National Post

Giving up, moving out

A NEW BOOK BY AN ARABISRAEL­I IS A MELANCHOLY TAKE ON THE TERRIBLY SLOW PROGRESS TOWARD TRUE PEACE.

- Robert Fulford

Despite all that happened, despite all t he vi ol ence and hatred surroundin­g him, Sayed Kashua still managed to write about life in Israel with a light heart. He clung to the idea that Jews and Arabs would eventually build a peaceful society in the beautiful country they shared. Because, what else could they do?

In that spirit he developed into a unique figure, an Arab citizen of Israel writing for the Israeli public in fluid Hebrew. He became a national figure as a weekly columnist for the leftist Ha’aretz newspaper and a writer of fiction and screenplay­s. In writing about his own life with his family he often turned the torment of the nation into a sly domestic comedy.

Kashua’s new book, Native: Dispatches from an Israeli-Palestinia­n Life (Grove Press), should be a success story. We should be able to enjoy it as an intimate and often delightful picture of Israeli life. A collection of pieces from Ha’aretz, it demonstrat­es his ability to write with rueful tolerance about the second- class citizenshi­p Israel grants the 20 per cent of its people who are Arabs. But Native is also a study of disillusio­nment.

Born in 1975 in the mainly Arabic town of Tira, Kashua was picked out of his high school class as a candidate for an elite Jewish school in Jerusalem. He qualified and spent much of his adolescenc­e in a boarding school. He was 14 when he saw his first library. The first book he read in Hebrew, J.D. Salinger’s The Catcher in the Rye, fired his sense of possibilit­y. He grew up as neither an Arab nationalis­t nor a Zionist. In his ideal nation, all citizens will be equal.

As African-Americans say about race, you can’t escape it. It follows you everywhere. And for Arabs in Israel, as Kashua sees it, their status can never be forgotten. It makes even the most routine encounter between Arab and Jew into a drama of ethnic identity. There’s no shame in being an Arab, but Kashua doesn’t care to be identified; he wants to escape labelling.

When Kashua and his kindergart­en-age daughter were at a mall, sitting in their car as they waited in the lineup for the security check, she asked, “Daddy, can I speak Arabic now?” Of course, he said, you can speak Arabic anywhere.

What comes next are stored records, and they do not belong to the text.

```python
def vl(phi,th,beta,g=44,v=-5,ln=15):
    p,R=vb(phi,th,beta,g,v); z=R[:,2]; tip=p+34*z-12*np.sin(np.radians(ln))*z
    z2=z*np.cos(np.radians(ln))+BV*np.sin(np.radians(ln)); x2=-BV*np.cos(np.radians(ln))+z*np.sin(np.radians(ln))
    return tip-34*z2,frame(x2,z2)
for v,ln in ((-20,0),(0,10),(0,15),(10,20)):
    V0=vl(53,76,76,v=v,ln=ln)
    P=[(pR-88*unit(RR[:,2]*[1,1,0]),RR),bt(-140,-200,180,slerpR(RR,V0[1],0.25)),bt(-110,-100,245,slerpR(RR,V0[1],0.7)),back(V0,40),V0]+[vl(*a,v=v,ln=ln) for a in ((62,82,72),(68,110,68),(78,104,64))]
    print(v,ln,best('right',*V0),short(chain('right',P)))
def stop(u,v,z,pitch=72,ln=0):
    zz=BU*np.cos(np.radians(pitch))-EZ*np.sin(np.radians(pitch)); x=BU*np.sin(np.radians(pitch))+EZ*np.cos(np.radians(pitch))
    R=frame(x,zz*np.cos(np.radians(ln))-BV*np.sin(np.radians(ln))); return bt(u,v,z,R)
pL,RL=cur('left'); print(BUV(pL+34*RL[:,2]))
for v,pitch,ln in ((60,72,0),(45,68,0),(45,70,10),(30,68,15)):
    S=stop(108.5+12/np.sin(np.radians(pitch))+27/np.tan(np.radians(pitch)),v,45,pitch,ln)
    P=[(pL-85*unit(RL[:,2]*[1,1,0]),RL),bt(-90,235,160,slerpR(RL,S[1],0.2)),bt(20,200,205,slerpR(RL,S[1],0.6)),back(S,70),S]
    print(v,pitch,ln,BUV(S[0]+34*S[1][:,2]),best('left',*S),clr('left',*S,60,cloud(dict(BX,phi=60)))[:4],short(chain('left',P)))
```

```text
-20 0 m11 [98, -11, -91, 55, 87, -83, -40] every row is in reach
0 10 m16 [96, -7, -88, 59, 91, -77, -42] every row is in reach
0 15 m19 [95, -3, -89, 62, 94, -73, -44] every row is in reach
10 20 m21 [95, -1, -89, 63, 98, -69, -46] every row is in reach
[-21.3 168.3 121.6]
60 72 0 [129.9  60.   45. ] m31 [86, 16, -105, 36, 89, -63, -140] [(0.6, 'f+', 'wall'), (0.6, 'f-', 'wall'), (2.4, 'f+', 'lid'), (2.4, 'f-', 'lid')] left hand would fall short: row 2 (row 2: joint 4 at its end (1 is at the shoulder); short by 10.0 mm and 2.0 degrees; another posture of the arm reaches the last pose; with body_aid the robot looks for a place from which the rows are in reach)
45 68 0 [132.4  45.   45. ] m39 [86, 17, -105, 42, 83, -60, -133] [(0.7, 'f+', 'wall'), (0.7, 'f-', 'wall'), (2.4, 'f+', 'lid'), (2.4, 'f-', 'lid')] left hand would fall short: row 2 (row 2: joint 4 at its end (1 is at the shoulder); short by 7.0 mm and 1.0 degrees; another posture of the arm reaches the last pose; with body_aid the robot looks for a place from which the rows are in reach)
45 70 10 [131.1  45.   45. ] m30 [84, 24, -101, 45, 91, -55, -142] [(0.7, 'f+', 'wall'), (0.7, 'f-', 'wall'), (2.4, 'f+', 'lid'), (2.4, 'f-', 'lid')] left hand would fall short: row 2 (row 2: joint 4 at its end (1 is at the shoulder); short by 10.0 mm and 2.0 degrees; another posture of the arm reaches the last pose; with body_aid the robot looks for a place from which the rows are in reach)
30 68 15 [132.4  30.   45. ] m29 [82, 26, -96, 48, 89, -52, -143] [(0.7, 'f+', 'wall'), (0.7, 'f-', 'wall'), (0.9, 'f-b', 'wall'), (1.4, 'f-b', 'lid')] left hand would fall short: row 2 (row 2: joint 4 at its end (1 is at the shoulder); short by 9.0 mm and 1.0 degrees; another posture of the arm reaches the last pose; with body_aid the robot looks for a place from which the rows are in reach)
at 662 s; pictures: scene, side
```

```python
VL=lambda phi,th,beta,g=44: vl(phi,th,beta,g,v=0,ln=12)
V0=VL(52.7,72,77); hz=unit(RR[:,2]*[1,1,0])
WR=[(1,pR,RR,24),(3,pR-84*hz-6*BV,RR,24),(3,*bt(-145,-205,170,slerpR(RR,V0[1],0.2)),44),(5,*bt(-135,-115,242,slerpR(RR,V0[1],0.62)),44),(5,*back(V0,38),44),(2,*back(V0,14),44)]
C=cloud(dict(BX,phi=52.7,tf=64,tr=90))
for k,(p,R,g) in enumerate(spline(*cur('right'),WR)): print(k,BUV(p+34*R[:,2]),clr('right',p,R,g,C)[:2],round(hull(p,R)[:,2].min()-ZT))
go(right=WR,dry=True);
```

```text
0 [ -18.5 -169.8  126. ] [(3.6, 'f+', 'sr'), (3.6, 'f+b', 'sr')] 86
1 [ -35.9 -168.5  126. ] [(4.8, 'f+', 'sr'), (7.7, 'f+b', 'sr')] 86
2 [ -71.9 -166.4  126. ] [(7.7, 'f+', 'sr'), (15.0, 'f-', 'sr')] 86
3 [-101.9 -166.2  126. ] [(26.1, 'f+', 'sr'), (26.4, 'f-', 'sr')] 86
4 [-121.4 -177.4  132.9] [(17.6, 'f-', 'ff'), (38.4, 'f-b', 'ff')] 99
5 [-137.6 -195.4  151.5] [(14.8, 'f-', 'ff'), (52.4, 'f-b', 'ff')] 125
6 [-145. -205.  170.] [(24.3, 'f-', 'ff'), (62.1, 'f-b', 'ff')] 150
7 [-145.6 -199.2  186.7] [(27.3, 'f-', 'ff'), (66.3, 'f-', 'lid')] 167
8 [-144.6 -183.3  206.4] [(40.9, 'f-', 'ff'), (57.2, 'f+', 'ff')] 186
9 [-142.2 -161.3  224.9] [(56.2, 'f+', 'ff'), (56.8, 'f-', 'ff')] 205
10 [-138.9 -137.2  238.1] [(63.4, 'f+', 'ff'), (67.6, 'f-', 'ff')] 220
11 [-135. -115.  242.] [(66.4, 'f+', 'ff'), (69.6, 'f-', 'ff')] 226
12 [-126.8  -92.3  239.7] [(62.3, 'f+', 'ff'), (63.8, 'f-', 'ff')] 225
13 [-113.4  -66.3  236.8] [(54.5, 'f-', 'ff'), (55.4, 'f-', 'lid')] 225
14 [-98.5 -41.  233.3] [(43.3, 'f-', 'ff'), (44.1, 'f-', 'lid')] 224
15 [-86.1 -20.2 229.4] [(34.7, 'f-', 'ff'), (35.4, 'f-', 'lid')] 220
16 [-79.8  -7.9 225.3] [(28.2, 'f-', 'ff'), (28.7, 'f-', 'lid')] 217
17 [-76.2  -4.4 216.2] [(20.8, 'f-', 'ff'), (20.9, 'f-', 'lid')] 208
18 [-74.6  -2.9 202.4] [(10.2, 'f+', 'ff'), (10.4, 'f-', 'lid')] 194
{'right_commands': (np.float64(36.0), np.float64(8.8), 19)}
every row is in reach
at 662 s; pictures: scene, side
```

The security guard looked in the car window and said, in Hebrew, “What’s happening? Everything all right?” That, Kashua explains, was a way of checking Kashua’s accent. Before he could answer in careful Hebrew, his daughter replied in Arabic that everything was fine. “ID card, please,” said the guard. They got in, but Kashua changed his fatherly advice: it’s fine to speak Arabic anywhere else, but not at the entrance to a mall.

For an Arab who often travels, Ben Gurion Airport presents special problems. Kashua tries to avoid saying where he’s from, since Jerusalem in Hebrew is impossible for an Arab to pronounce — it’s “the nightmare of every posturing Arab.” His status as an Arab intensifie­s the everyday paranoia that most of us experience when confrontin­g airport security. He doesn’t carry a computer, since he believes it’s assumed that “An Arab with a computer is nothing less than an agent of Hezbollah.” He calls the X- ray machines Arab detectors. In his suitcase he carries underwear and socks from Hugo Boss or Calvin Klein, to impress the guards. “An Arab, yes, but an Arab with class.”

His satire becomes more abrasive when Kashua and his family move from an ethnically mixed district into a Jewish neighbourh­ood where they are the only Arabs. He writes as if reporting from a distant world. “All the streets are paved and there are lanes for pedestrian­s, called sidewalks,” he reports. “It’s been seven whole days and there hasn’t been one water stoppage.” It’s scary to take a shower: “The Jews have such strong water pressure.”

In one long sentence he notes the different literary tastes of his fellow citizens: “If an Arab reader looks for a punching bag that will make him feel more congenial about his political impotence, the Jew will for sure look for a book that will give him an anthropolo­gical experience, a rare look in the mind of an Arab, or a book that is a journey into the very heart of Arab society.”

Eventually Kashua found the disappoint­ment of Israel’s progress too much. He planned to go abroad with his family for a year’s respite, but in 2014 the struggle between Hamas and Israel broke out. He decided one year wasn’t enough. At the moment he’s teaching in the Israel Studies Project at the University of Illinois, Urbana- Champaign. “I’m not sure that I recovered, but I also know that I cannot afford going back yet.” Now he writes for Ha’aretz from Champaign. Meanwhile, he’s given us this moving, revealing and in the end melancholy book.